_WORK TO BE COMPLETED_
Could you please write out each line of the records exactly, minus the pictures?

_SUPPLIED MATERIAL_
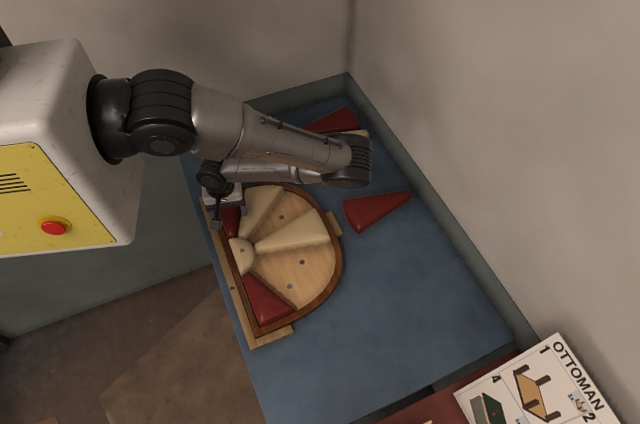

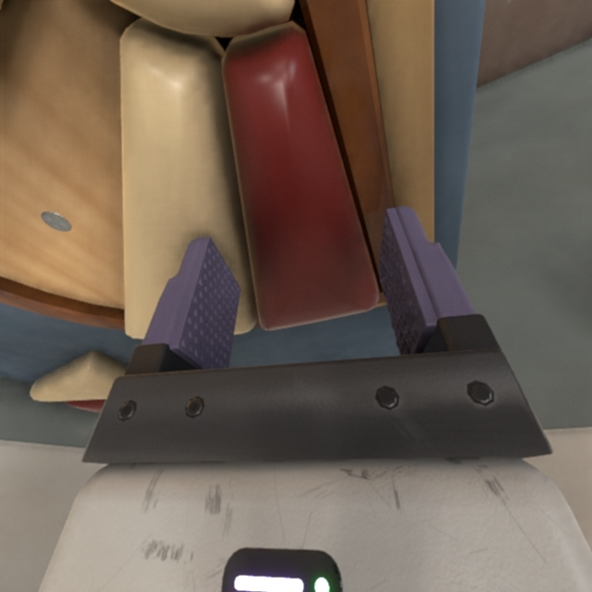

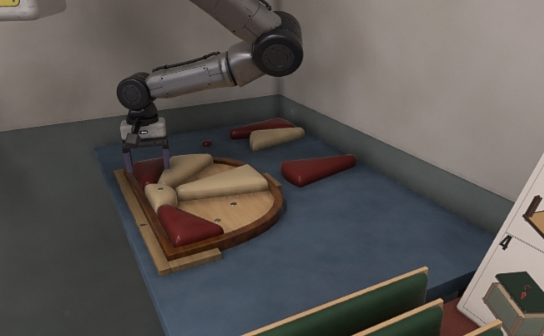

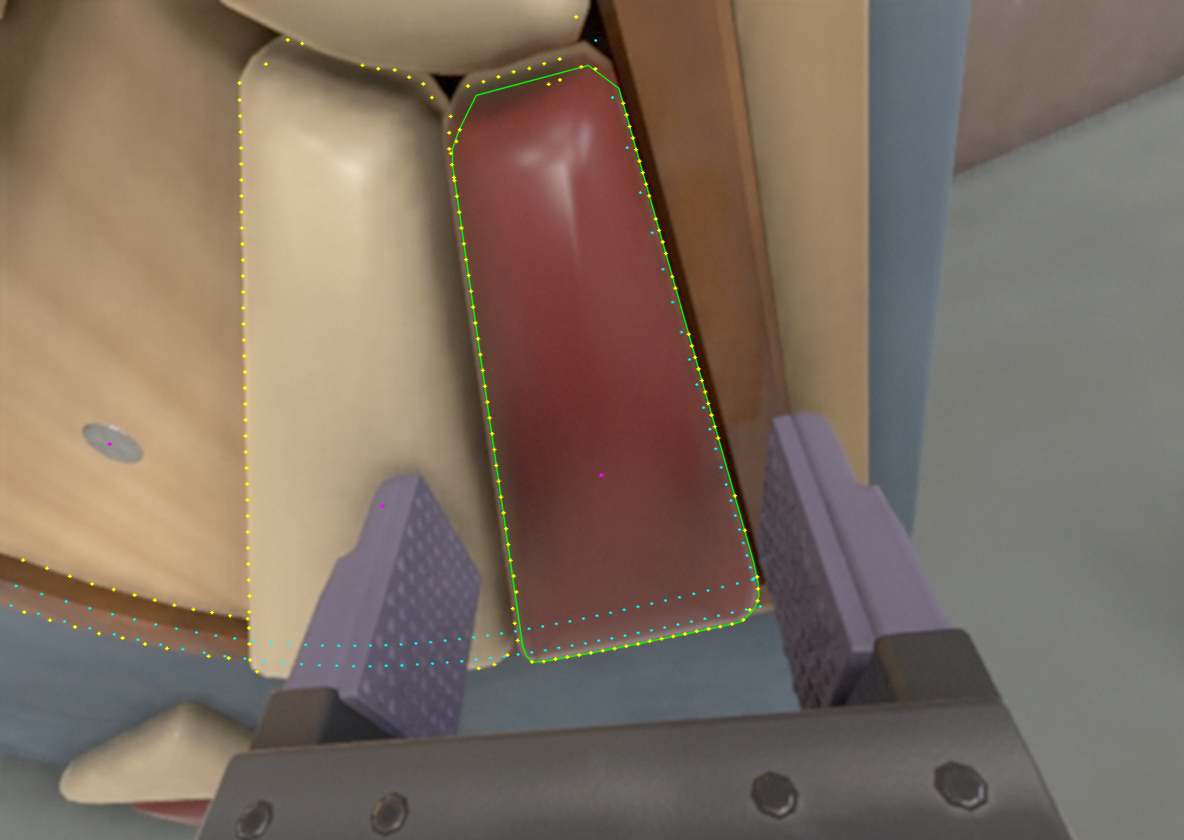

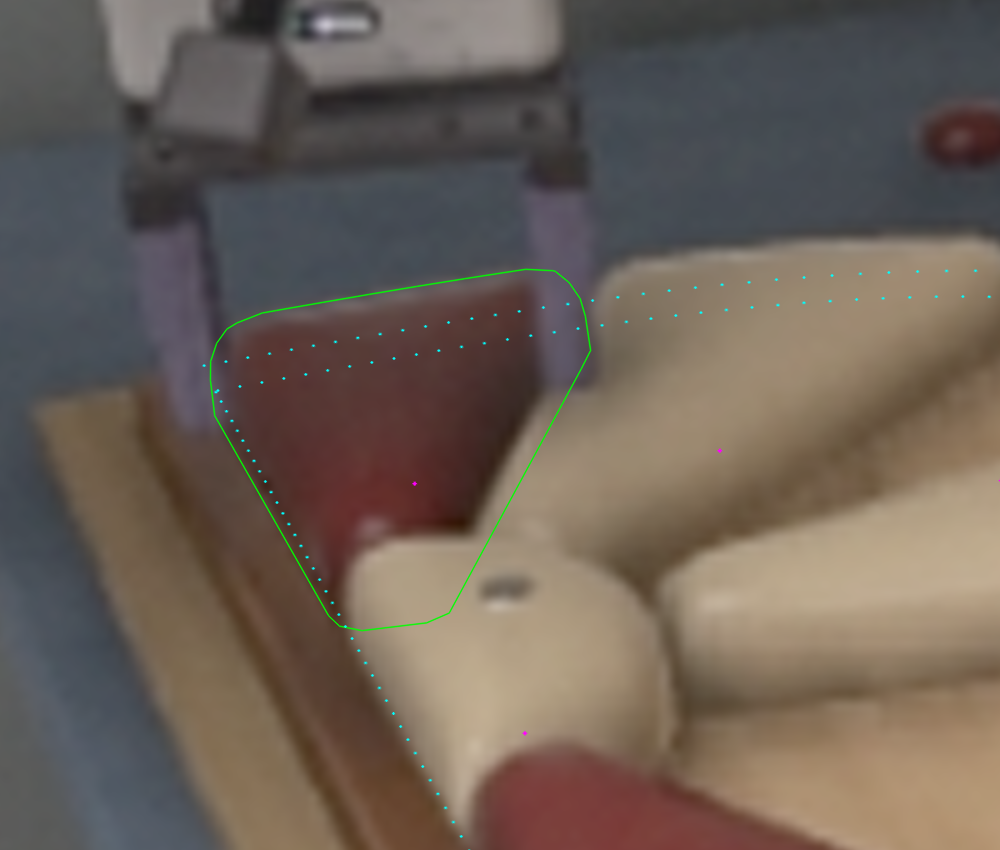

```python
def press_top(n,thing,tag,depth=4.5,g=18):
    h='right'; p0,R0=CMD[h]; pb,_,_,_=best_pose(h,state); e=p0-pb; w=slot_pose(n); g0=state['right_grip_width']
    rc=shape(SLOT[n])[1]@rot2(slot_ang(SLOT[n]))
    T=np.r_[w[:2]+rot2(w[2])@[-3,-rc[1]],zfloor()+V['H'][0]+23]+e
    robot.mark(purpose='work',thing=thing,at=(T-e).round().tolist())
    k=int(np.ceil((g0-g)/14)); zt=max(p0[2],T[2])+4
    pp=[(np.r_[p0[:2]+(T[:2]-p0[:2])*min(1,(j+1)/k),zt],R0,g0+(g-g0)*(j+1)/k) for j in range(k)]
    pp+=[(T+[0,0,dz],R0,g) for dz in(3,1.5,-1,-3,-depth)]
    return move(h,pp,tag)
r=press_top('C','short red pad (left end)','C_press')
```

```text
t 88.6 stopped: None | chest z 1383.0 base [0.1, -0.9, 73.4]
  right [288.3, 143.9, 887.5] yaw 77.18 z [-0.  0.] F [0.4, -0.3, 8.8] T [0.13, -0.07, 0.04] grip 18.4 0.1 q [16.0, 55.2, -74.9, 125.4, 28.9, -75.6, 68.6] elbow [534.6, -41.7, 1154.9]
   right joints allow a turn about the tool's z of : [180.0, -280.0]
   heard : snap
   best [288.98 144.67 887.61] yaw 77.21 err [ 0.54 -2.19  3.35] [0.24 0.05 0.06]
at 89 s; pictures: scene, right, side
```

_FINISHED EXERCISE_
```python
def press_top(n,thing,tag,depth=4.5,g=18):
    h='right'; p0,R0=CMD[h]; pb,_,_,_=best_pose(h,state); e=p0-pb; w=slot_pose(n); g0=state['right_grip_width']
    rc=shape(SLOT[n])[1]@rot2(slot_ang(SLOT[n]))
    T=np.r_[w[:2]+rot2(w[2])@[-3,-rc[1]],zfloor()+V['H'][0]+23]+e
    robot.mark(purpose='work',thing=thing,at=(T-e).round().tolist())
    k=int(np.ceil((g0-g)/14)); zt=max(p0[2],T[2])+4
    pp=[(np.r_[p0[:2]+(T[:2]-p0[:2])*min(1,(j+1)/k),zt],R0,g0+(g-g0)*(j+1)/k) for j in range(k)]
    pp+=[(T+[0,0,dz],R0,g) for dz in(3,1.5,-1,-3,-depth)]
    return move(h,pp,tag)
r=press_top('C','short red pad (left end)','C_press')
```

```text
t 88.6 stopped: None | chest z 1383.0 base [0.1, -0.9, 73.4]
  right [288.3, 143.9, 887.5] yaw 77.18 z [-0.  0.] F [0.4, -0.3, 8.8] T [0.13, -0.07, 0.04] grip 18.4 0.1 q [16.0, 55.2, -74.9, 125.4, 28.9, -75.6, 68.6] elbow [534.6, -41.7, 1154.9]
   right joints allow a turn about the tool's z of : [180.0, -280.0]
   heard : snap
   best [288.98 144.67 887.61] yaw 77.21 err [ 0.54 -2.19  3.35] [0.24 0.05 0.06]
at 89 s; pictures: scene, right, side
```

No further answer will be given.